Talvez com algum exagero, a firme convicção de alguns dirigentes políticos sobre o uso da cloroquina pode ser adicionada à lista das psicoses coletivas. Neste capítulo da superstição, o Brasil não está só no mundo, mas não há dúvida de que ocupa um lugar de relevo na restrita lista de países em que os seus responsáveis políticos aspiram à condição de curandeiros, achando que a sua tarefa é impor protocolos de saúde e prescrição de medicamentos. Quem achou que Galileu foi o ponto-final na tutela política da ciência prepare-se para ver a história regressar a galope.

Outra caraterística histórica das infecções é a procura de bodes expiatórios. Algumas das vítimas das pragas europeias foram os culpados de sempre – judeus, maçons, ciganos, estrangeiros. As paranoias da conspiração e os mitos dos Superiores Desconhecidos que secretamente comandam os acontecimentos mundiais sempre encontraram firme terreno de desenvolvimento em momentos de aflição.
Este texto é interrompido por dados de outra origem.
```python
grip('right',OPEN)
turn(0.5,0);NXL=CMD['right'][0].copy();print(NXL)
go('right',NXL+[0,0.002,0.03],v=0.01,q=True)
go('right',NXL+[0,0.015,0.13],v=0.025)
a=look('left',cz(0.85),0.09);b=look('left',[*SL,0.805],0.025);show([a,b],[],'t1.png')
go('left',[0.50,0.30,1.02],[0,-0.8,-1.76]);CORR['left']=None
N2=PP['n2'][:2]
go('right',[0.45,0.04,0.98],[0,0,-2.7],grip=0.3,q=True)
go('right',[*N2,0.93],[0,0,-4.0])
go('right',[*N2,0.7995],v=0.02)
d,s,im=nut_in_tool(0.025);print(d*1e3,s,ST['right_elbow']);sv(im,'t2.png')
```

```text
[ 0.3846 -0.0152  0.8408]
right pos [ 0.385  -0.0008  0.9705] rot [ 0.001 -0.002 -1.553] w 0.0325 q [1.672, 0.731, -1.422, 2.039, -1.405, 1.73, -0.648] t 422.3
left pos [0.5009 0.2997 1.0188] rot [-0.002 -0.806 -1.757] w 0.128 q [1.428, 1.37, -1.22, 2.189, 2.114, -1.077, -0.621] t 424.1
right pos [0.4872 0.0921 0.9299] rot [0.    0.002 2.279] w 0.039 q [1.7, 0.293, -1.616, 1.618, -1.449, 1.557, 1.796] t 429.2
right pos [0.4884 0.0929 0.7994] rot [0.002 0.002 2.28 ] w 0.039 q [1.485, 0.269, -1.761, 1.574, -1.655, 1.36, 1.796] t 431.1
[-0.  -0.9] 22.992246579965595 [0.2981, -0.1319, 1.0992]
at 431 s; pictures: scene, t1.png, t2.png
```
Neste caso, ainda não está claro quem será responsabilizado, embora o “vírus chinês” citado pelo presidente dos EUA nos ofereça uma primeira indicação.

No Brasil, as forças politicas de plantão não terão dificuldade em encontrar os responsáveis – ou a China, ou os governadores, ou a Organização Mundial da Saúde, ou o marxismo cultural, ou o politicamente correto, ou todos ao mesmo tempo. A avaliar pelo que por aí vemos, vai valer tudo.
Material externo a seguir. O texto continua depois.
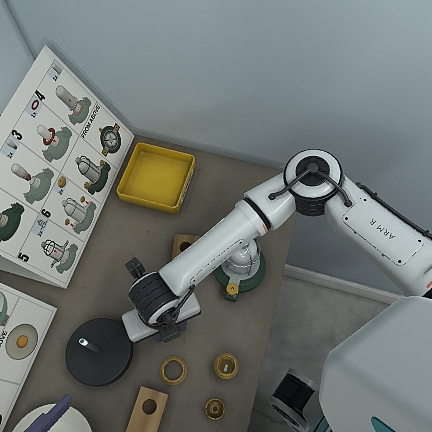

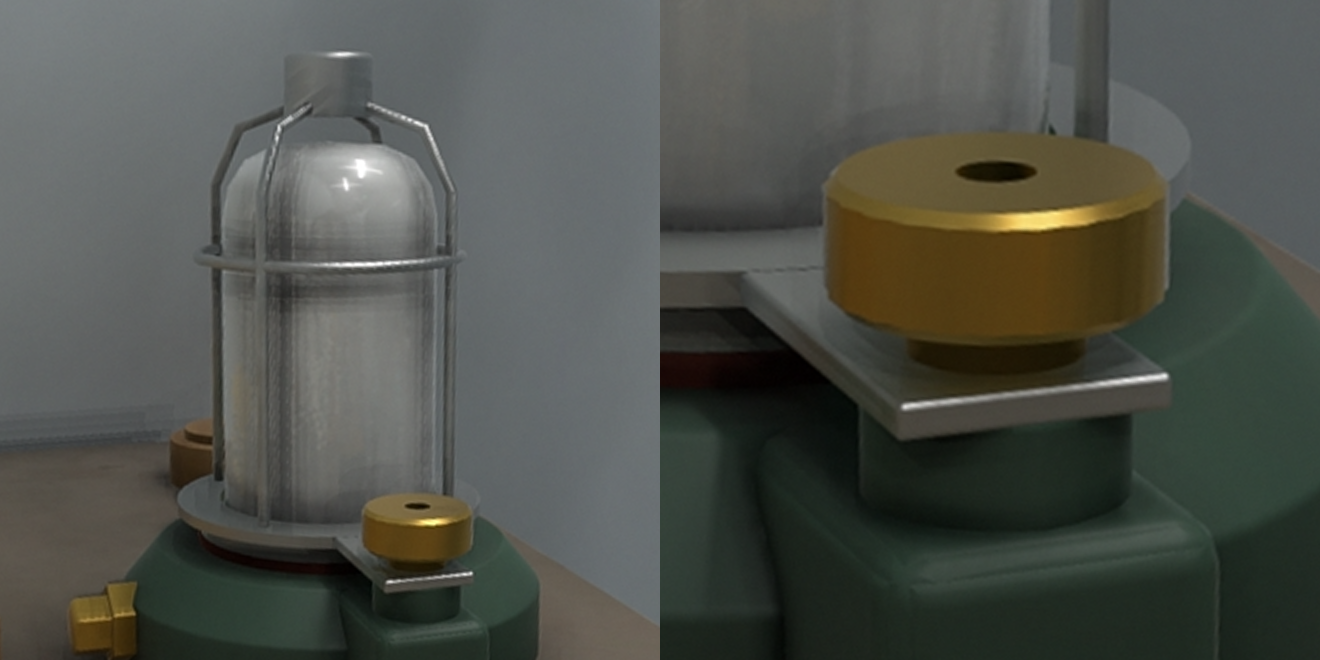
O que é, no entanto, concreto e bem definido na atual tragédia brasileira é a barafunda que tomou conta da sua política nacional de saúde. Não existe o menor vislumbre de um consenso político federal para o combate à pandemia. O Brasil não tem uma estratégia comum válida para todos os atores políticos que têm poderes executivos na área da saúde. Finalmente, não existe sequer um consenso dentro do governo federal quanto ao que fazer – vamos ao segundo ministro da Saúde demitido, desde que tudo começou. Esses três fatos tornam a história política da pandemia brasileira verdadeiramente singular no mundo.
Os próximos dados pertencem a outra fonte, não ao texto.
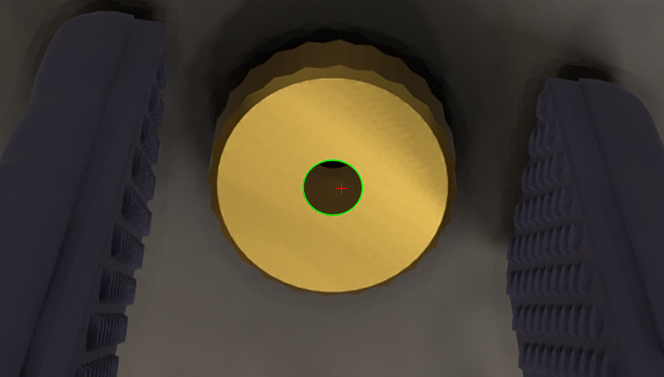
A China, de partido único, impôs medidas radicais bem compreendidas pelas populações e pela comunidade científica do país. A avaliação do trabalho feito parece comparar bem com o resto do mundo. A Europa construiu a sua resposta baseada no melhor conhecimento médico e num acordo tácito entre governos e oposições – a luta política foi, de certa forma, suspensa durante a crise. Os EUA, embora com mais hostilidade e em ano de eleições, conseguiram aprovar uma resposta eco- nômica à crise que uniu os dois partidos e, apesar das estouvadas tiradas do presidente, as medidas implementadas resultaram, com pequenas diferenças, de um mínimo consenso que as instituições médicas norte-americanas conseguiram impor.

Ali não houve mudanças na liderança do Ministério da Saúde ou nas agências federais de controle de infecções. O Brasil é o único país do mundo em que a pandemia escalou a luta política – no interior do próprio governo, no Congresso, nos estados e até nas ruas, aos domingos.

Embora ainda em curso, a pandemia envolve uma competição política. O primeiro epicentro foi a China, depois a Europa, depois os Estados Unidos, agora a Rússia, e o próximo pode muito bem ser o Brasil. O número de mortos diários assusta e as reportagens televisivas impressionam. É difícil, no entanto, dizer que o pior já passou. A seguir à crise sanitária virão a crise econômica e o regresso da competição por mercados mundiais. Nessa altura, a avaliação do combate à infecção e a imagem do Brasil no mundo vai contar, e muito. Como vai acabar ainda não sabemos, mas uma coisa parece certa – a bagunça e a zaragata política terão um preço. Em vidas perdidas, em recuperação econômica e em reputação internacional. Não vai ser bonito.